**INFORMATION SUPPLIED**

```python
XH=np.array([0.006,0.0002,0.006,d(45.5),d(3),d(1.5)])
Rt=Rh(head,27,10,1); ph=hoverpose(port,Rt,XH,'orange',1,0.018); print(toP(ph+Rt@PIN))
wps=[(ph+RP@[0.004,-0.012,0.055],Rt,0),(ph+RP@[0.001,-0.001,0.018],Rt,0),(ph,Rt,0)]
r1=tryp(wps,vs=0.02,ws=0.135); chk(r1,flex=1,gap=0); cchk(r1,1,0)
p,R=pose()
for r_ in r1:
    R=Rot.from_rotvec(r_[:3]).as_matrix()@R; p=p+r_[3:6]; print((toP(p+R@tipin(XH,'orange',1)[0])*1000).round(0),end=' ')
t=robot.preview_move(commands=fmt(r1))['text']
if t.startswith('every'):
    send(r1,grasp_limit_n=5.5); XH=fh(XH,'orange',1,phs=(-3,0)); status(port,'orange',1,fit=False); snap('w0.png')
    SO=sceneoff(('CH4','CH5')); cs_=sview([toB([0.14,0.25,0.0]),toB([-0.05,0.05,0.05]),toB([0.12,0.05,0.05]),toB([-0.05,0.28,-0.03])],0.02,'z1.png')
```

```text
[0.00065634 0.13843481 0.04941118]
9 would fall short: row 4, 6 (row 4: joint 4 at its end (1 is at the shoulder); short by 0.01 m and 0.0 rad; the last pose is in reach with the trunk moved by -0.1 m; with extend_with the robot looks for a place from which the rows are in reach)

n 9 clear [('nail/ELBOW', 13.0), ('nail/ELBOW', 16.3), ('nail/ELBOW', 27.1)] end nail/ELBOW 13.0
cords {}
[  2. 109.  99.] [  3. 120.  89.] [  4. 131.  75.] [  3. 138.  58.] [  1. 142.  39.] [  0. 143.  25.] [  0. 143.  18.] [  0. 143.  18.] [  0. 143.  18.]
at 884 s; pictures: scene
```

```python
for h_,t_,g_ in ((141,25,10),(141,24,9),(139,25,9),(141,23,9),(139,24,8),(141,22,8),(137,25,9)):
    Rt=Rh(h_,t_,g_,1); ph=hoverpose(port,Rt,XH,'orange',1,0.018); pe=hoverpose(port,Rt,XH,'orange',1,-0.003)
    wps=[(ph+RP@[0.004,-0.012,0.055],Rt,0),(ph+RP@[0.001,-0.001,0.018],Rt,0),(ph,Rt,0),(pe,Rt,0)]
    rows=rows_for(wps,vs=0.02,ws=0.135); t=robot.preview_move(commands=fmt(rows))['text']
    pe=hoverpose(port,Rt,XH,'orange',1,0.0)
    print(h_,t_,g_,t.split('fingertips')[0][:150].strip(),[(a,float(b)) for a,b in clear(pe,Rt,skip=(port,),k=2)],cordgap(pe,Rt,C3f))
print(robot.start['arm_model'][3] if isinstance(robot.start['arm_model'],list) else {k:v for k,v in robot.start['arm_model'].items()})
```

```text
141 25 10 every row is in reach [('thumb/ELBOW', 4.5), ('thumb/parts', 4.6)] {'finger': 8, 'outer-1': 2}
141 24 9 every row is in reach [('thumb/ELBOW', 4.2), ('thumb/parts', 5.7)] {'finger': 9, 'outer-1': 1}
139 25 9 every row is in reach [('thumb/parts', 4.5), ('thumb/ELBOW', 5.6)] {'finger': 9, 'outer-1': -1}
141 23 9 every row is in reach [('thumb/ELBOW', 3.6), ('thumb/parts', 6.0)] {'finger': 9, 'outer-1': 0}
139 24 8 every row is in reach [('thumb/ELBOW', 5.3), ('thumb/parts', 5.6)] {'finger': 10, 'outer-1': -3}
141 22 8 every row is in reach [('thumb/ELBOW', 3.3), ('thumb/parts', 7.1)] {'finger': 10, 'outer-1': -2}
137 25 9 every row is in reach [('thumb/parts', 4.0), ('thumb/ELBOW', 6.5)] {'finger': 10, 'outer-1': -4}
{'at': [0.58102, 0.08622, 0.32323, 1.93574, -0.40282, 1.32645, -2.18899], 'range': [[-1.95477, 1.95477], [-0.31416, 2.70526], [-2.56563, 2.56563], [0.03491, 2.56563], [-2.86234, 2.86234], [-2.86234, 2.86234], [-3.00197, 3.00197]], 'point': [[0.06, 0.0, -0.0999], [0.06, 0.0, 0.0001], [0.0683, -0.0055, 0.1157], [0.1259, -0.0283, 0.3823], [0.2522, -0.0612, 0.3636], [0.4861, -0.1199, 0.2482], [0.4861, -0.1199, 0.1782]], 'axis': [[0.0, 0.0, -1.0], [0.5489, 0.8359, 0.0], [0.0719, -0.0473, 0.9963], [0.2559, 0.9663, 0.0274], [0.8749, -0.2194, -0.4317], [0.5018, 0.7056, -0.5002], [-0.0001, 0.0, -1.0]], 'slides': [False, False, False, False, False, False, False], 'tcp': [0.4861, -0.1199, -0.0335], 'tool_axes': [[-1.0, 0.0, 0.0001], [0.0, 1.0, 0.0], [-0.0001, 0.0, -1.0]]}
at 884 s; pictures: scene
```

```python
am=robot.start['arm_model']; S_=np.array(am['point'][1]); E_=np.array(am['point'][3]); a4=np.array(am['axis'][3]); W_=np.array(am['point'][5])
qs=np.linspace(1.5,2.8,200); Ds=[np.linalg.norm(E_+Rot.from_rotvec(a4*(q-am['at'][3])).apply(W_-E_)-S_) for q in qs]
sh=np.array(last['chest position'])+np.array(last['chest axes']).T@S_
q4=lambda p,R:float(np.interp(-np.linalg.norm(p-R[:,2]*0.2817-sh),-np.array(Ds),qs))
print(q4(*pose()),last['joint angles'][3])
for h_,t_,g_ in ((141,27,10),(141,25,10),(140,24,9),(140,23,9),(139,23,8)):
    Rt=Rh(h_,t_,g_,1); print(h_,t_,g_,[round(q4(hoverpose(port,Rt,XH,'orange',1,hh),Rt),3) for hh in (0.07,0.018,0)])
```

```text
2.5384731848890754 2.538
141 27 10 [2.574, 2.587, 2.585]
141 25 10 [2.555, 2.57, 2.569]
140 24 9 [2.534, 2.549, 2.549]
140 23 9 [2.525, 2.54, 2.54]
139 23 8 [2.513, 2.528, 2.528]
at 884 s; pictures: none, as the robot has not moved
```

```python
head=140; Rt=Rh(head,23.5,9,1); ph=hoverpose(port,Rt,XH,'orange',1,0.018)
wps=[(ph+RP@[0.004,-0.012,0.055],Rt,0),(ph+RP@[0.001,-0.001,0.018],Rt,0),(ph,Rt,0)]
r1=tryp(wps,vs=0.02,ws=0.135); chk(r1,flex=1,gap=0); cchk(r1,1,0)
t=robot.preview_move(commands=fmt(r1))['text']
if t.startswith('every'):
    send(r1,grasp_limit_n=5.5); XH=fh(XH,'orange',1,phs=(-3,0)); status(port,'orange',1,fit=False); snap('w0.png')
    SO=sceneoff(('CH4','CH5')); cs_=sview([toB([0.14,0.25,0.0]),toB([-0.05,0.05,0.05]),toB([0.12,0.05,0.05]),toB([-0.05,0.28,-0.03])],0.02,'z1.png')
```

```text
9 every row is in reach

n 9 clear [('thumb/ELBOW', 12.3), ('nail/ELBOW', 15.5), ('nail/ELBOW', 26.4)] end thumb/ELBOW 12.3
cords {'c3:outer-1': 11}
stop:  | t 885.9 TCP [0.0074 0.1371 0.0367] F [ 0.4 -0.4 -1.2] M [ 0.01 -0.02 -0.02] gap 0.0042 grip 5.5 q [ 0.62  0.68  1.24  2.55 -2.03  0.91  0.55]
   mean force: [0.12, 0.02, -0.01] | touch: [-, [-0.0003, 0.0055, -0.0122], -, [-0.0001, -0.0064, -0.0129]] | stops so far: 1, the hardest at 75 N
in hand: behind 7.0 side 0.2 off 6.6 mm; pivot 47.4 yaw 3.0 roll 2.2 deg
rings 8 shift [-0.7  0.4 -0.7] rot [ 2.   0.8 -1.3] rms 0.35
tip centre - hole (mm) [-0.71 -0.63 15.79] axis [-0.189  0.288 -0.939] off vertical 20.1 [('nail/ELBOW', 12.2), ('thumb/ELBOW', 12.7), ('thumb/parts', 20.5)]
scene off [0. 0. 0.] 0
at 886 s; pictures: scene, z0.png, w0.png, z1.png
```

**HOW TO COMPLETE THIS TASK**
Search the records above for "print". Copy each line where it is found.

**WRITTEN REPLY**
Rt=Rh(head,27,10,1); ph=hoverpose(port,Rt,XH,'orange',1,0.018); print(toP(ph+Rt@PIN))
    R=Rot.from_rotvec(r_[:3]).as_matrix()@R; p=p+r_[3:6]; print((toP(p+R@tipin(XH,'orange',1)[0])*1000).round(0),end=' ')
    print(h_,t_,g_,t.split('fingertips')[0][:150].strip(),[(a,float(b)) for a,b in clear(pe,Rt,skip=(port,),k=2)],cordgap(pe,Rt,C3f))
print(robot.start['arm_model'][3] if isinstance(robot.start['arm_model'],list) else {k:v for k,v in robot.start['arm_model'].items()})
print(q4(*pose()),last['joint angles'][3])
    Rt=Rh(h_,t_,g_,1); print(h_,t_,g_,[round(q4(hoverpose(port,Rt,XH,'orange',1,hh),Rt),3) for hh in (0.07,0.018,0)])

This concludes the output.